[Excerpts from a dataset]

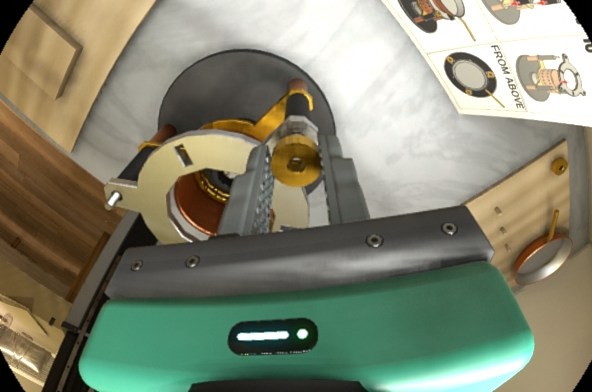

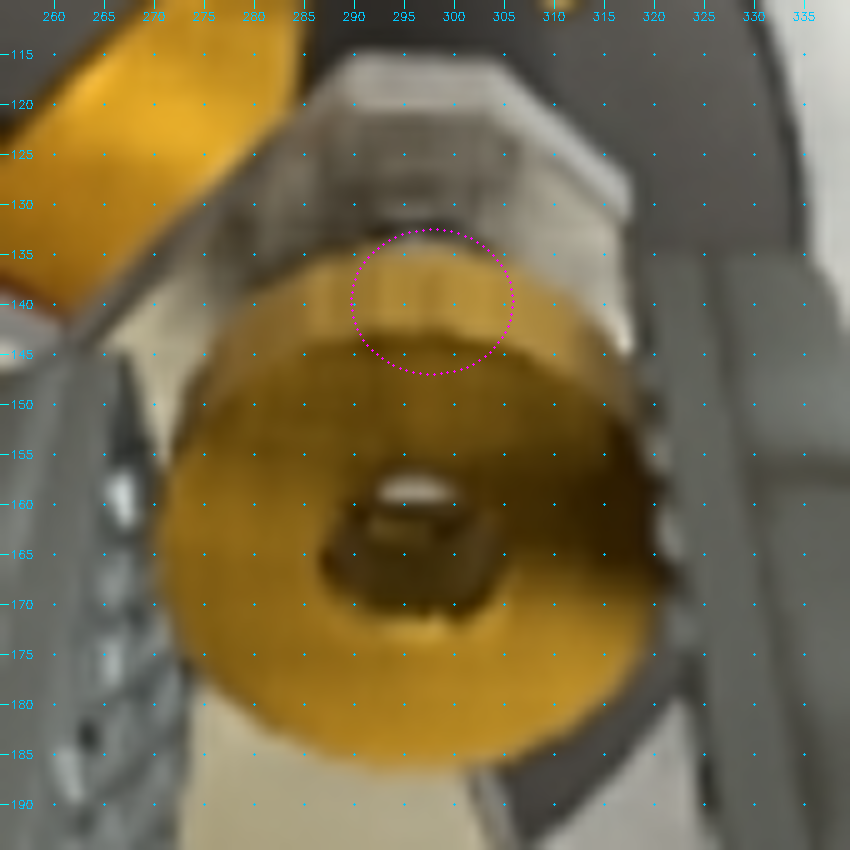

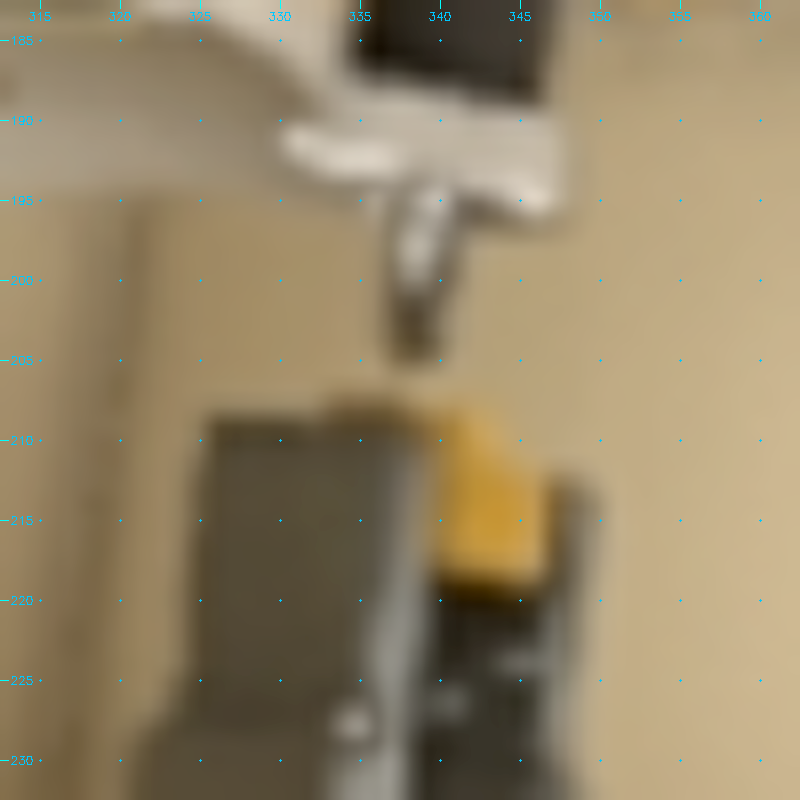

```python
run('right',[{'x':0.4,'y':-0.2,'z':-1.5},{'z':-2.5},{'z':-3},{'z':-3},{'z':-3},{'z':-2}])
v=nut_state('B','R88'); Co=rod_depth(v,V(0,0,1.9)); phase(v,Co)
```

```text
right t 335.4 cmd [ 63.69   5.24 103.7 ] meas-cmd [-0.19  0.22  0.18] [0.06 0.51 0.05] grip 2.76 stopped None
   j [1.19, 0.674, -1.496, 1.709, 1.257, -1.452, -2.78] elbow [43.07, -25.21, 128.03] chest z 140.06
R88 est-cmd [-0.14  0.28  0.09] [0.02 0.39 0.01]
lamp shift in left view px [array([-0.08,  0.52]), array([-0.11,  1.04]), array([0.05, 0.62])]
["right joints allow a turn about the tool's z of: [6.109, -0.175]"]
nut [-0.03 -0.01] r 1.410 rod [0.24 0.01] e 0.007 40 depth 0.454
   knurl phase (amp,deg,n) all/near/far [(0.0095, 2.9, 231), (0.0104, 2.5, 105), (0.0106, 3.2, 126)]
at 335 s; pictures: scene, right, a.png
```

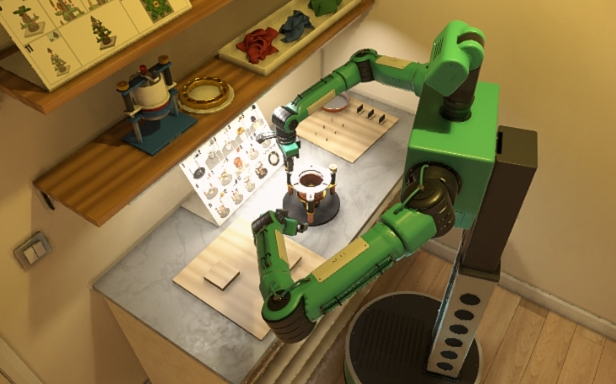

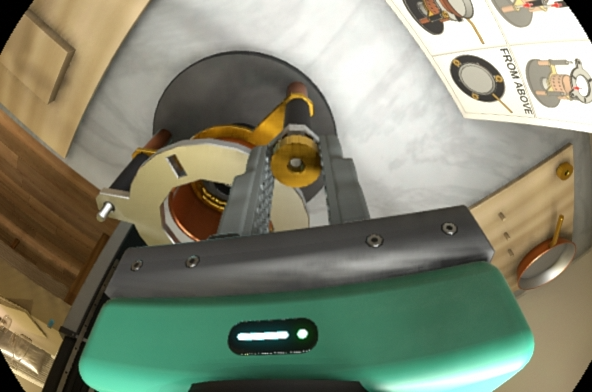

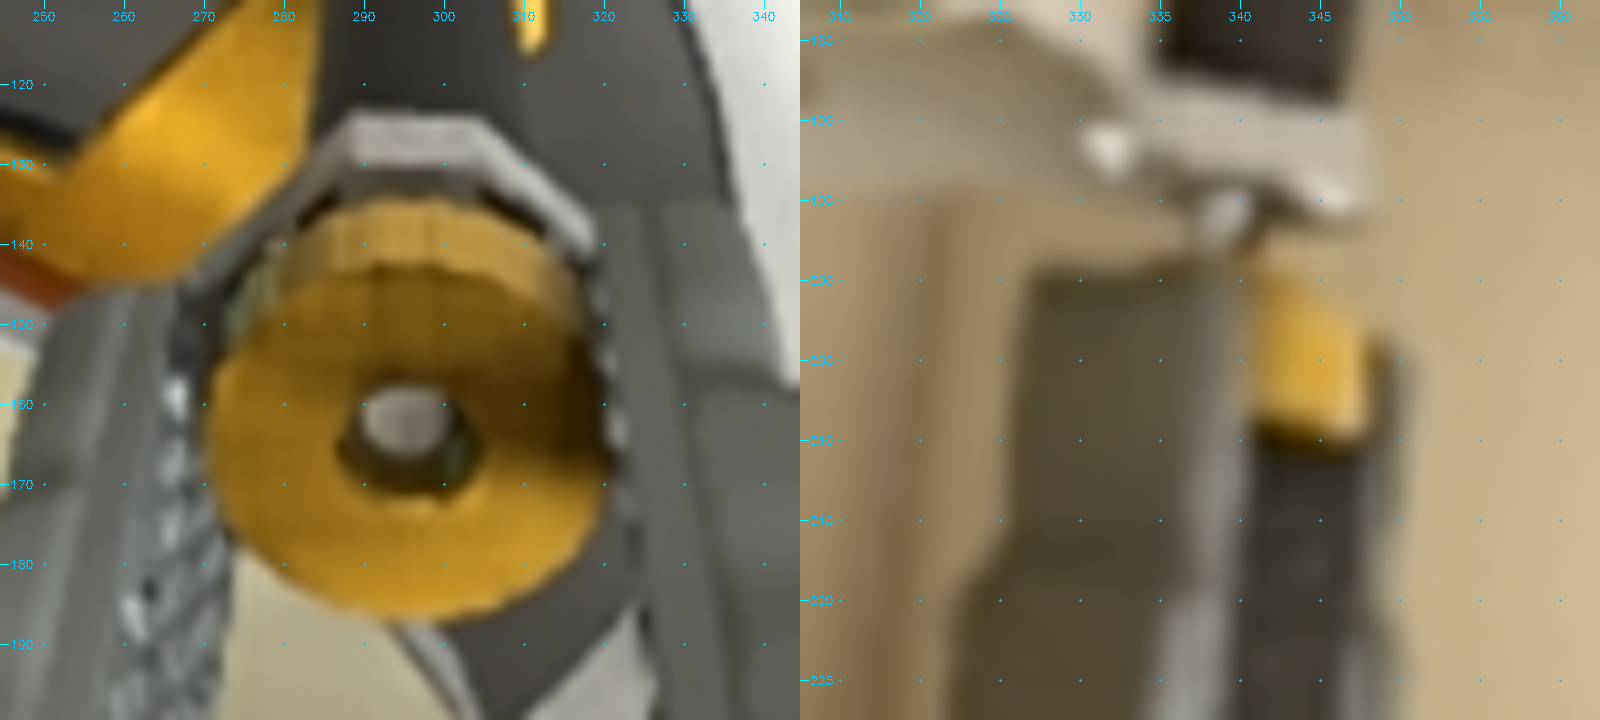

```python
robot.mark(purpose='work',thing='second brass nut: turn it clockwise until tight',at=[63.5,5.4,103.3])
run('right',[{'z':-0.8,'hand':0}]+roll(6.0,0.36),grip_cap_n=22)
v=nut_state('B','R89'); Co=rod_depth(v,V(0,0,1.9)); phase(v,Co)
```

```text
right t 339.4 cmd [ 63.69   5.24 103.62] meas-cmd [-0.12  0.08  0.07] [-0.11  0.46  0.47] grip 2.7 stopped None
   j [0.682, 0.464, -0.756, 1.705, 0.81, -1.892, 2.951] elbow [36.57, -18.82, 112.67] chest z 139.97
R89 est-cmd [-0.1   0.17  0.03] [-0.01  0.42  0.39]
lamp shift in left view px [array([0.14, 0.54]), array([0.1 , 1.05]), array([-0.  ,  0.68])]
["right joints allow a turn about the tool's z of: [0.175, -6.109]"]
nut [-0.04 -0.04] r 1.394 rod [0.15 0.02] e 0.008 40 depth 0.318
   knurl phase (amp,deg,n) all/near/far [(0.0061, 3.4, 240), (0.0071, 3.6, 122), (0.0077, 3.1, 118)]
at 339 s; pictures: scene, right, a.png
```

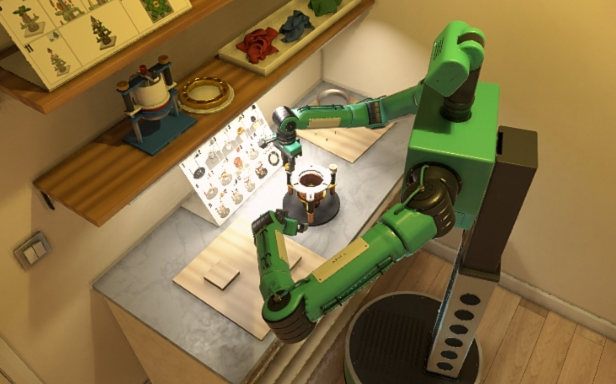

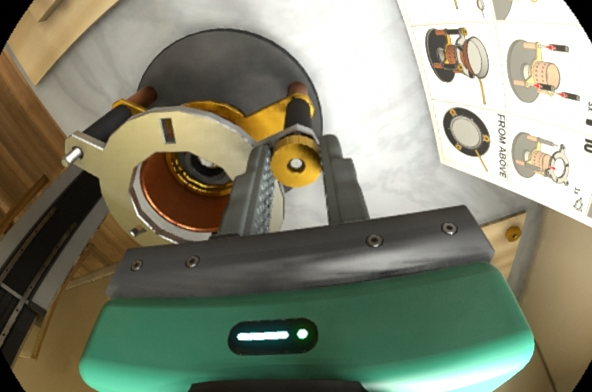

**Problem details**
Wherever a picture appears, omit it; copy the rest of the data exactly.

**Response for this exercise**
```python
run('right',[{'x':0.4,'y':-0.2,'z':-1.5},{'z':-2.5},{'z':-3},{'z':-3},{'z':-3},{'z':-2}])
v=nut_state('B','R88'); Co=rod_depth(v,V(0,0,1.9)); phase(v,Co)
```

```text
right t 335.4 cmd [ 63.69   5.24 103.7 ] meas-cmd [-0.19  0.22  0.18] [0.06 0.51 0.05] grip 2.76 stopped None
   j [1.19, 0.674, -1.496, 1.709, 1.257, -1.452, -2.78] elbow [43.07, -25.21, 128.03] chest z 140.06
R88 est-cmd [-0.14  0.28  0.09] [0.02 0.39 0.01]
lamp shift in left view px [array([-0.08,  0.52]), array([-0.11,  1.04]), array([0.05, 0.62])]
["right joints allow a turn about the tool's z of: [6.109, -0.175]"]
nut [-0.03 -0.01] r 1.410 rod [0.24 0.01] e 0.007 40 depth 0.454
   knurl phase (amp,deg,n) all/near/far [(0.0095, 2.9, 231), (0.0104, 2.5, 105), (0.0106, 3.2, 126)]
at 335 s; pictures: scene, right, a.png
```




```python
robot.mark(purpose='work',thing='second brass nut: turn it clockwise until tight',at=[63.5,5.4,103.3])
run('right',[{'z':-0.8,'hand':0}]+roll(6.0,0.36),grip_cap_n=22)
v=nut_state('B','R89'); Co=rod_depth(v,V(0,0,1.9)); phase(v,Co)
```

```text
right t 339.4 cmd [ 63.69   5.24 103.62] meas-cmd [-0.12  0.08  0.07] [-0.11  0.46  0.47] grip 2.7 stopped None
   j [0.682, 0.464, -0.756, 1.705, 0.81, -1.892, 2.951] elbow [36.57, -18.82, 112.67] chest z 139.97
R89 est-cmd [-0.1   0.17  0.03] [-0.01  0.42  0.39]
lamp shift in left view px [array([0.14, 0.54]), array([0.1 , 1.05]), array([-0.  ,  0.68])]
["right joints allow a turn about the tool's z of: [0.175, -6.109]"]
nut [-0.04 -0.04] r 1.394 rod [0.15 0.02] e 0.008 40 depth 0.318
   knurl phase (amp,deg,n) all/near/far [(0.0061, 3.4, 240), (0.0071, 3.6, 122), (0.0077, 3.1, 118)]
at 339 s; pictures: scene, right, a.png
```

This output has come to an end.